Re: class inside of template puzzler

Jason Turner wrote:


Case 1: Although T2 is a dependent type, std::map<std::string,T2> can only
ever be interpretted here as a type. There is no need for typename because
we are not using any member (function, typedef or variable) of
std::map<std::string,T2> but rather just that type itself to define "m".

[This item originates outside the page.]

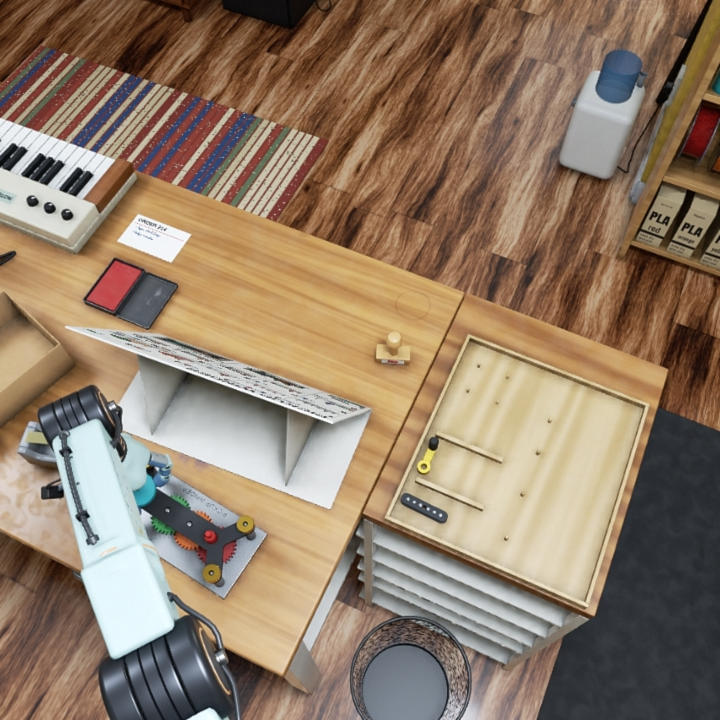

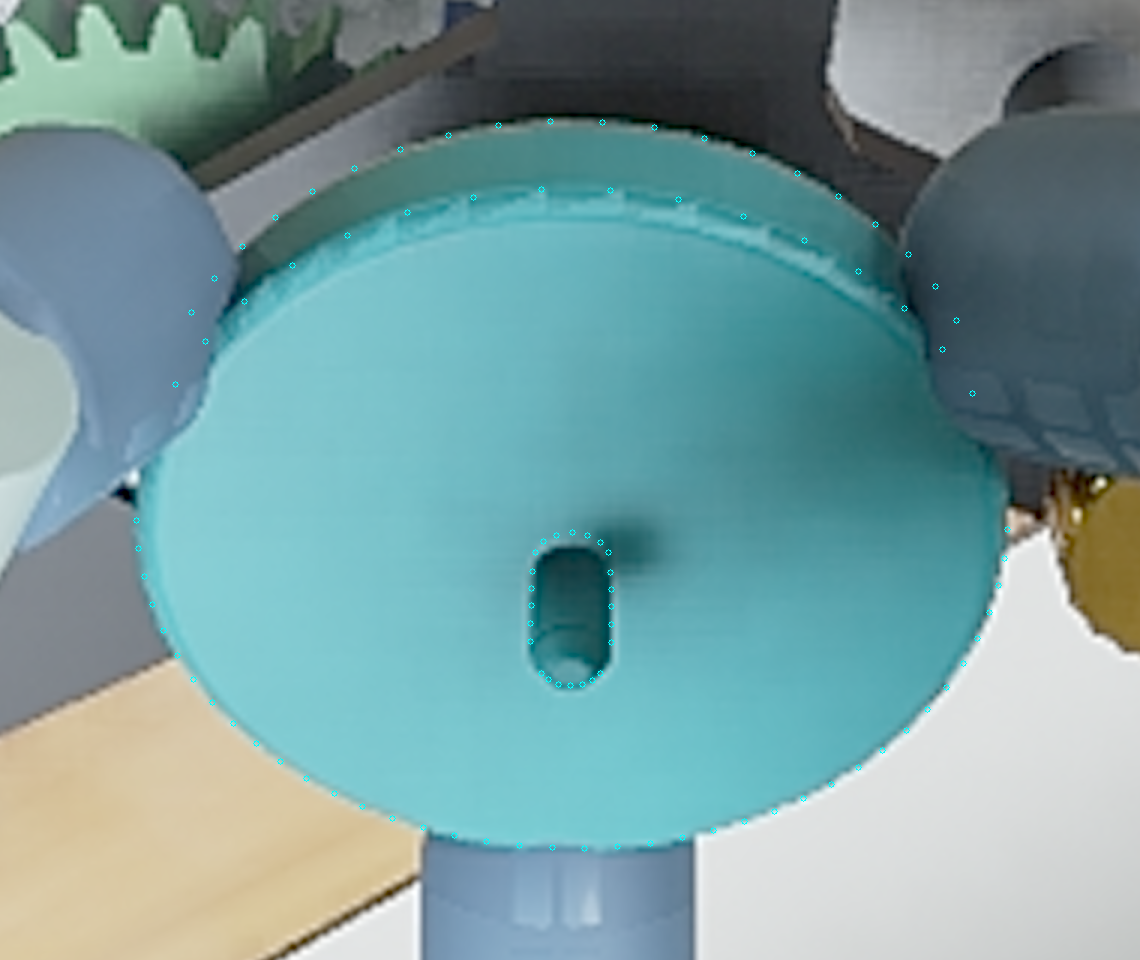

Case 2: T2 is a dependent name since T2 is a nested class within the T class
template. This makes std::map<std::string,T2> also dependent, so you need a
typename out the front to designate that "iterator" is a type within the
std::map template, not a member variable:

typename std::map<std::string, T2>::iterator itr1 = m.begin();


Case 3: Like the previous case, only here you also need a typename in front
of T::T2. I guess this is because T on its own still does not name a
specific instantiation of the template (you would need to have an argument
to do that, such as T<int>). I'm a little surprised that T::T2 is not
equivalent to simply T2 in this context, but I am a little pressed for time
right now and will leave it to others to explain why this is the case. This
line should be:

typename std::map<std::string, typename T::T2>::iterator itr2 = m.begin();


Case 4: Again, same discussion as previous case. Adding an explicit argument
of P1 doesn't change things, since T<P1> is still not a specific
instantiation:

typename std::map<std::string, typename T<P1>::T2 >::iterator itr3 =
m.begin();


Case 5: On the contrary, this could still be useful. Here, T<int> defines a
specific instantiation and the definition of T<int> is fully known.
Therefore, the compiler has all the information it needs to determine that
T2 is indeed unambiguously a type and this is why you don't need the
typename keyword in this particular case.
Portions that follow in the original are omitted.